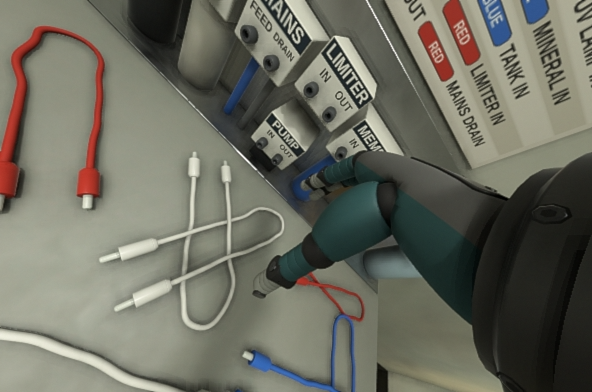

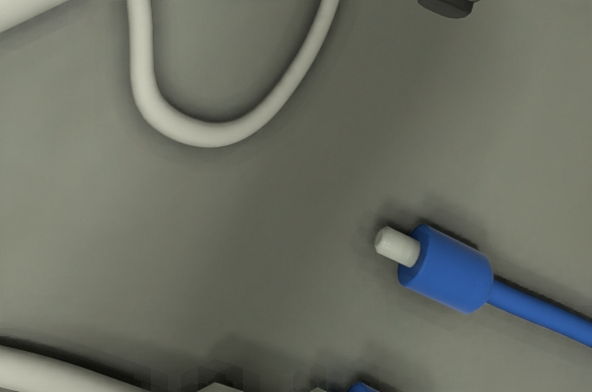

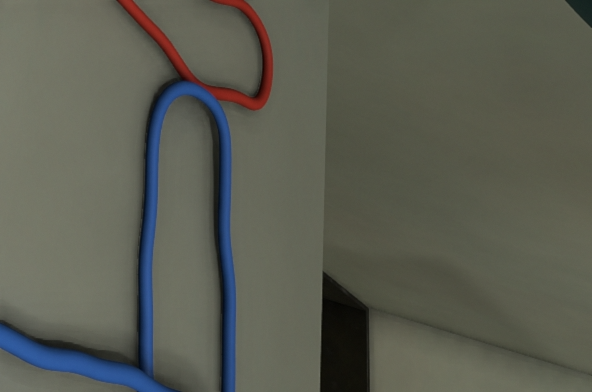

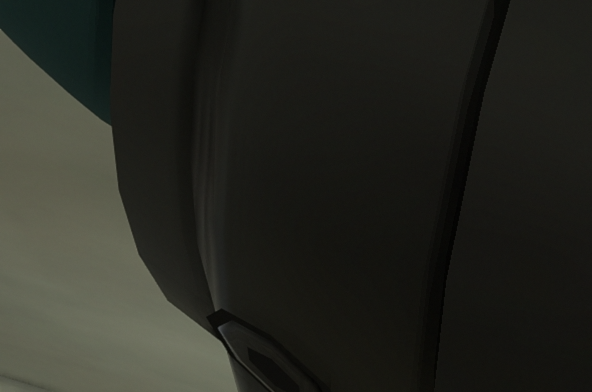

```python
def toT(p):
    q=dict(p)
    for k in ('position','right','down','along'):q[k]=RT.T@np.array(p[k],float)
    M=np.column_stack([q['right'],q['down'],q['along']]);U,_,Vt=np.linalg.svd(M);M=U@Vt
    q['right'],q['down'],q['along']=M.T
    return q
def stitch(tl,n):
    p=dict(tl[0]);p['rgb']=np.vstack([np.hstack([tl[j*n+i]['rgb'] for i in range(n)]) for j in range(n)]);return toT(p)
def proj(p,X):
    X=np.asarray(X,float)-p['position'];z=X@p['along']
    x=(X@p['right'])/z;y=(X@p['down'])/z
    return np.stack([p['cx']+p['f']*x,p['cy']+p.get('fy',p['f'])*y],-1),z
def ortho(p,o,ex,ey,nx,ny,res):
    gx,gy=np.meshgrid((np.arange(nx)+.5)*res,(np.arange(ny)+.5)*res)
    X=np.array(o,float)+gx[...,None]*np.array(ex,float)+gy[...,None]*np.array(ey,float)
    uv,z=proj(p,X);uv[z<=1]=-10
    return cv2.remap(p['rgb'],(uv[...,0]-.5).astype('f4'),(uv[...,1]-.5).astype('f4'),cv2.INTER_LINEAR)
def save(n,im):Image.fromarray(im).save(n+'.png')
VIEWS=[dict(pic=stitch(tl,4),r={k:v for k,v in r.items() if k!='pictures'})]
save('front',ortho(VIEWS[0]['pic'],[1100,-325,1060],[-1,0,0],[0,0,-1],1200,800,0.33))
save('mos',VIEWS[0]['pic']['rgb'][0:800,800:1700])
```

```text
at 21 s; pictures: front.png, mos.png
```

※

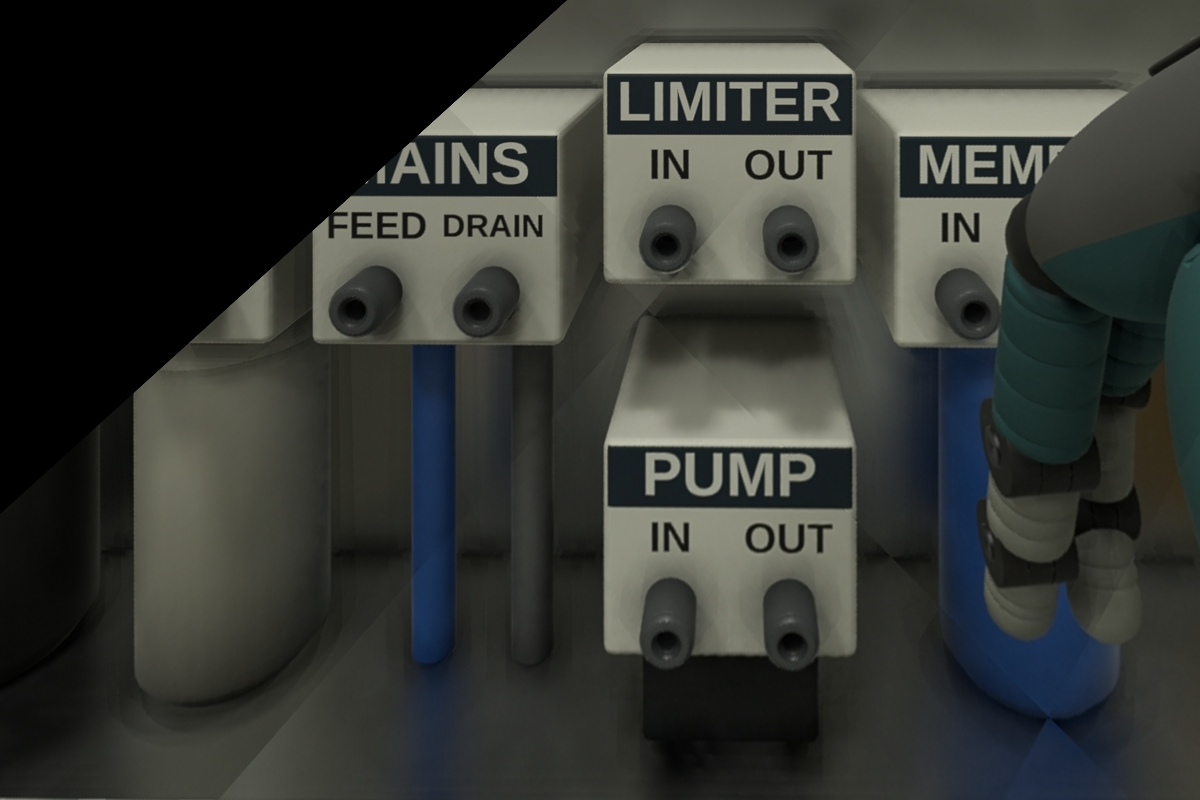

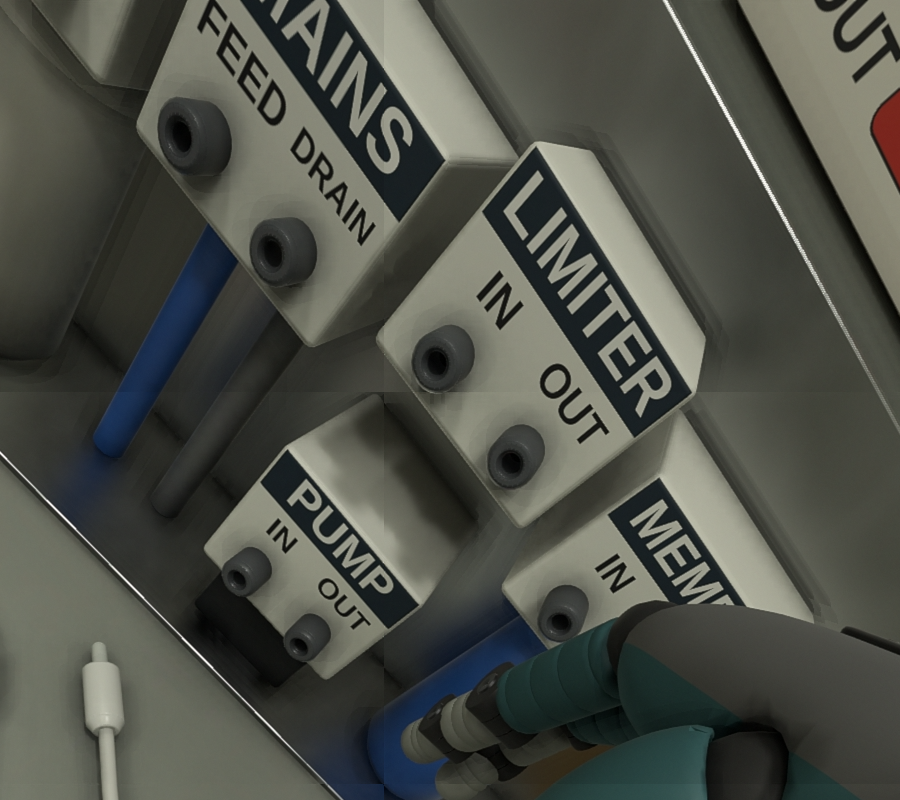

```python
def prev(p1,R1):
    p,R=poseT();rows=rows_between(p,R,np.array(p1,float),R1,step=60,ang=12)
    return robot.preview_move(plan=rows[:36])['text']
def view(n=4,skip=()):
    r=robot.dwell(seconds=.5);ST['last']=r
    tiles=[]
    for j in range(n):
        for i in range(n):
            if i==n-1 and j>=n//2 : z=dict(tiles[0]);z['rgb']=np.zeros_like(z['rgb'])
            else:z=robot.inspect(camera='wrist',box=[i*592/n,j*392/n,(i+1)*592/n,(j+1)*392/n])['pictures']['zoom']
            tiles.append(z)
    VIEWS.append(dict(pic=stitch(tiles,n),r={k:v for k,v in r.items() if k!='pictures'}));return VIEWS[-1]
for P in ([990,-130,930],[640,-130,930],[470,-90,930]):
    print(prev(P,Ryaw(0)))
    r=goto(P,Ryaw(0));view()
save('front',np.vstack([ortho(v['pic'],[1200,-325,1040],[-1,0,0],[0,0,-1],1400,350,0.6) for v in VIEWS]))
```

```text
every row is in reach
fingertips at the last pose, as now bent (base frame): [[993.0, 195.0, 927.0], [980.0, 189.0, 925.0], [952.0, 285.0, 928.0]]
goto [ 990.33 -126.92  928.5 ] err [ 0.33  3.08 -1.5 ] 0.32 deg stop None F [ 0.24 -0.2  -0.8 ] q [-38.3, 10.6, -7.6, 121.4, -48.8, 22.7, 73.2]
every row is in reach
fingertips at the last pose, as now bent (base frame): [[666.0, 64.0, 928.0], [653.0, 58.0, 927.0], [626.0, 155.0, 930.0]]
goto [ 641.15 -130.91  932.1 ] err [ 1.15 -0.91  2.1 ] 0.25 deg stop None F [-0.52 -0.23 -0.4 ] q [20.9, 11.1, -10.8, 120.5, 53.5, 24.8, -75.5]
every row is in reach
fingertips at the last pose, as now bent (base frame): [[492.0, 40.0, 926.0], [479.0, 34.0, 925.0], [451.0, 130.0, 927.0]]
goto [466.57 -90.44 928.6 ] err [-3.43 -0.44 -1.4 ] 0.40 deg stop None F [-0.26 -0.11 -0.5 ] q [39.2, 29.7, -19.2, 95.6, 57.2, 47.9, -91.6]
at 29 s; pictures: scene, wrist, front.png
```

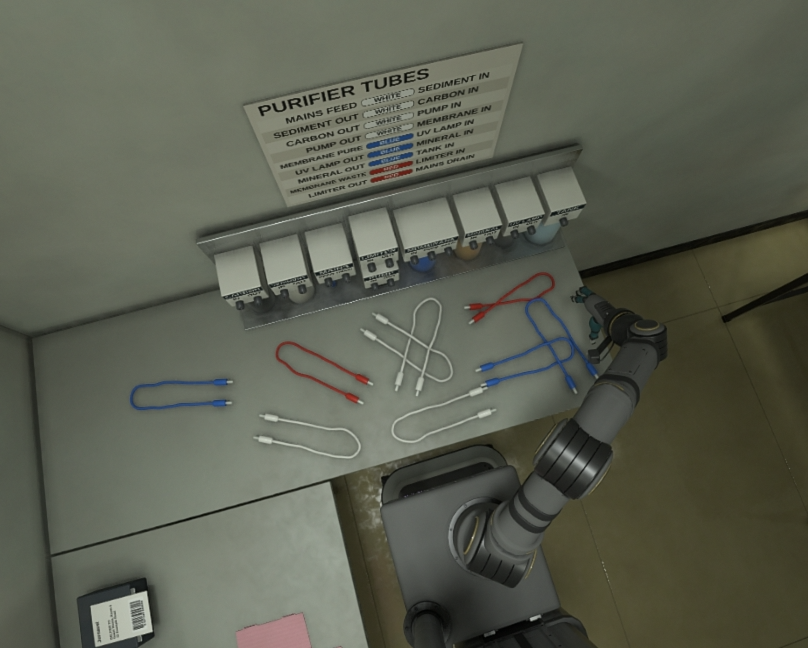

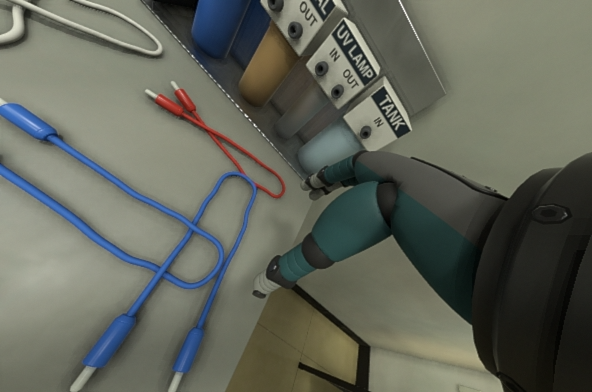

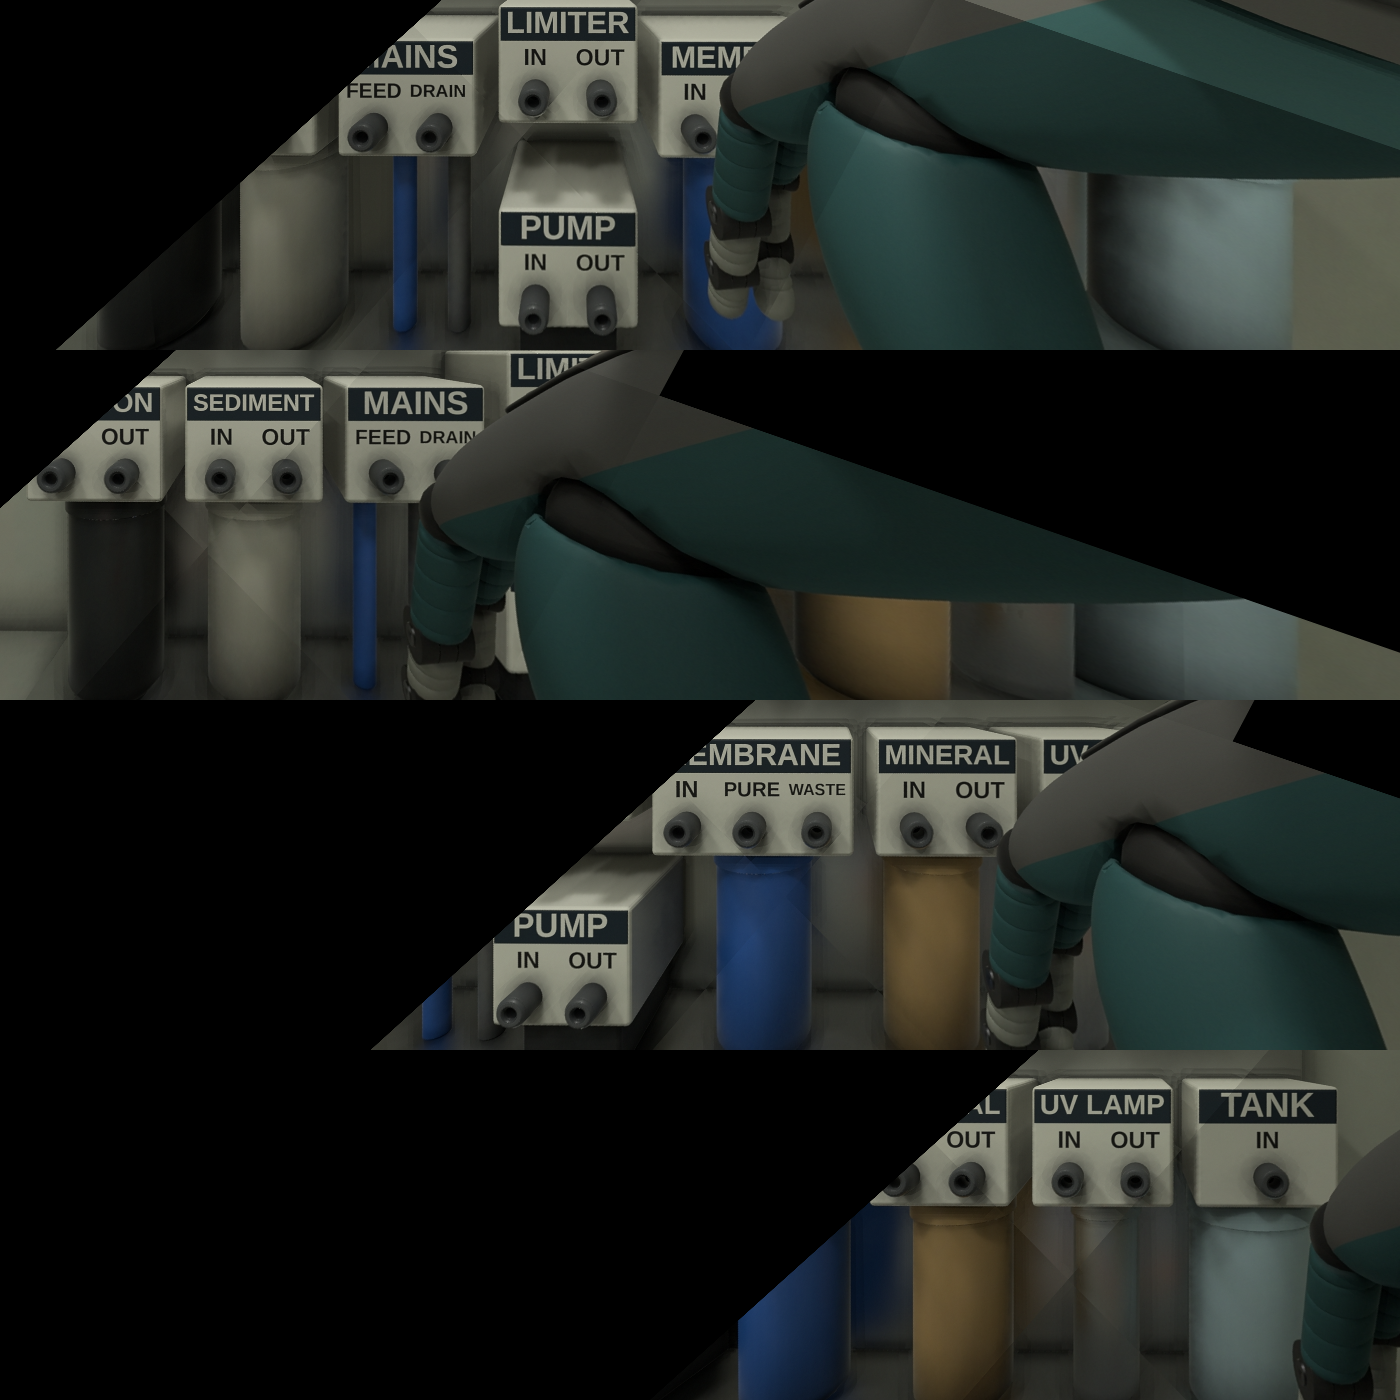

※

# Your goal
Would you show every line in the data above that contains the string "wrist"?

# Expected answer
            else:z=robot.inspect(camera='wrist',box=[i*592/n,j*392/n,(i+1)*592/n,(j+1)*392/n])['pictures']['zoom']
at 29 s; pictures: scene, wrist, front.png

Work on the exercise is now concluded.